The increasingly desperate South Enders formed a neighborhood patrol. Colin's noticing intensifies - the patrol volunteers are overwhelmingly White. Their antagonists ... are not. The homeowners have learned the "never relax" rule.
Eventually, the police Intensified their effort; despite the demands of Busing enforcement - but this seems to have limited impact. The Divers' neighbors suffer a horrifying home invasion.
A development that will not surprise 2022 readers - the Divers realize that the problem is serial offenders, repeatedly bailed and put back on the street. Colin learns that even the mugger he chased down and clobbered later skipped bail and disappeared.
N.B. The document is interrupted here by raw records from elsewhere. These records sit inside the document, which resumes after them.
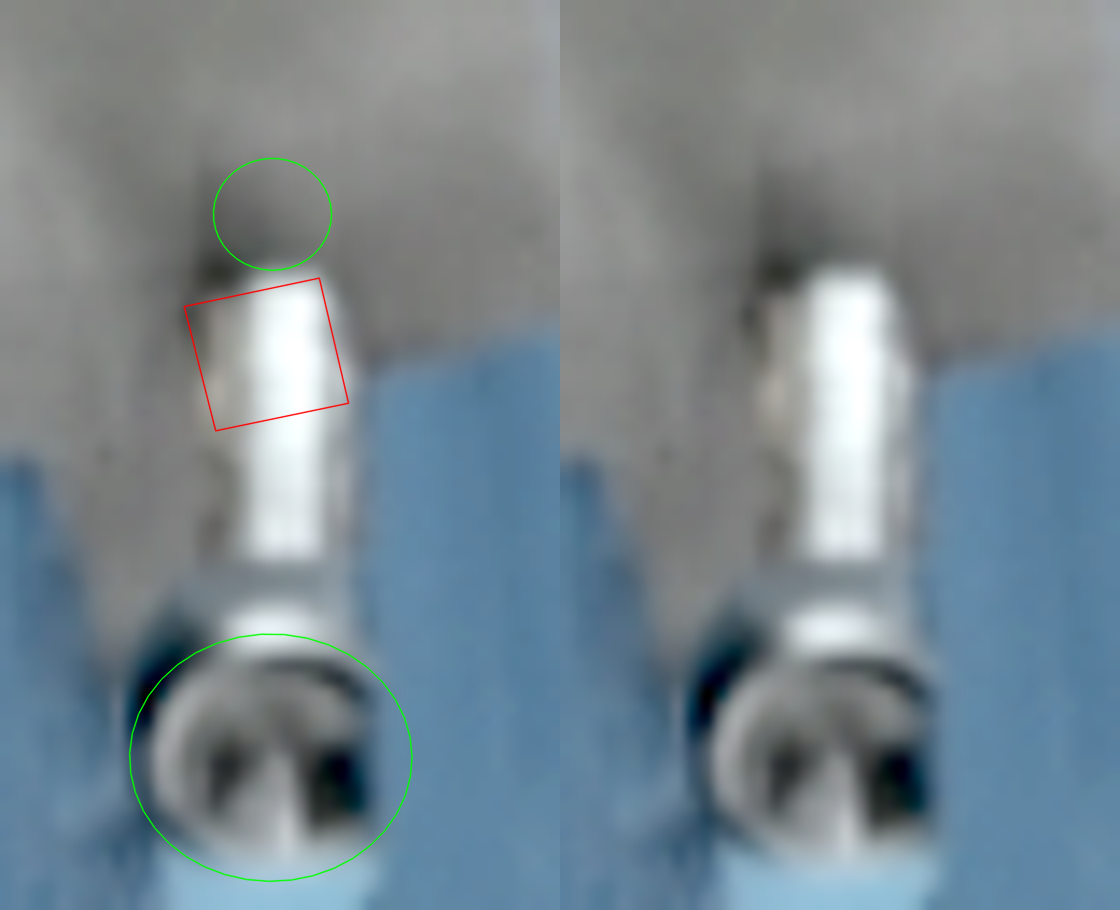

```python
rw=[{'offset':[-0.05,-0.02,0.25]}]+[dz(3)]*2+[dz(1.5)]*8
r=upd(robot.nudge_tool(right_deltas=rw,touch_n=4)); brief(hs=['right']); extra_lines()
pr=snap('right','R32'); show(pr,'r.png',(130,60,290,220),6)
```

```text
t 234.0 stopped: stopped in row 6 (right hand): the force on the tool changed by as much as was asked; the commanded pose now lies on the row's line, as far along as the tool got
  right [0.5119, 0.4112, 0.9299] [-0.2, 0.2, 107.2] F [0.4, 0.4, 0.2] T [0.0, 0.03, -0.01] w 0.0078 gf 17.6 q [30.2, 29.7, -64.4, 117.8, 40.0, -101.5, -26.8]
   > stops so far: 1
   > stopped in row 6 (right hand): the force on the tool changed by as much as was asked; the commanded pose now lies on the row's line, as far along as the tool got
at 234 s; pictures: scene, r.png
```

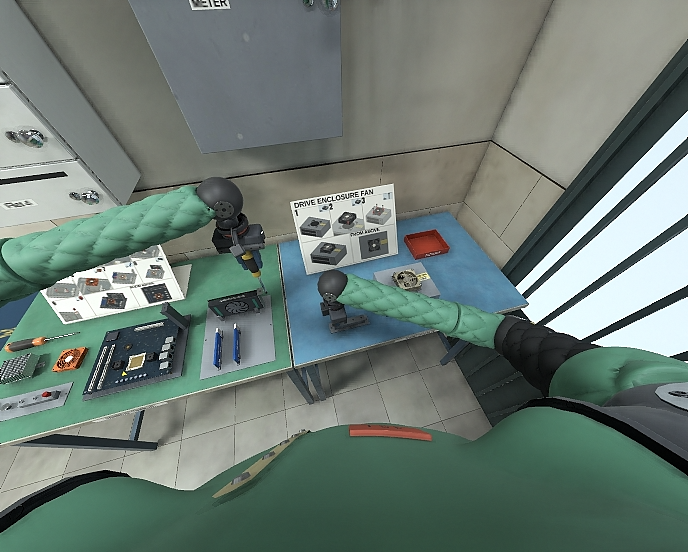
With her neighborhood being terrorized, liberal Joan Diver becomes something of a hawk on criminal justice reform. Other reformers are reluctant to address the divisive issue of lenient bail. Nevertheless, she persisted.
The Diver's dream of living in a harmonious multiracial neighborhood was dying. The attempted gentrification of the South End had failed. The Yankees were on the move again.
The Divers found a new home in safe, prosperous, Newton, MA. They were genuinely heartbroken to be leaving the South End. But they got one last shock to send them on their way, when 6-year-old Ned had a run-in with a robber: “Mommy, a robber’s stealing all Daddy’s money.”
Epilogue: Colin would go on to have an impressive career in academia, serving as Dean of the University of Pennsylvania Law School, and President of Reed College. The Divers returned to Boston as retirees in 2012.
And in the 1990s, as crime plunged in Boston and across America, gentrification finally came to the South End. The brownstone on West Newton Street that the Divers had bought as a fixer-upper for $27,000 in 1970 is now estimated to be worth around 4.5 million.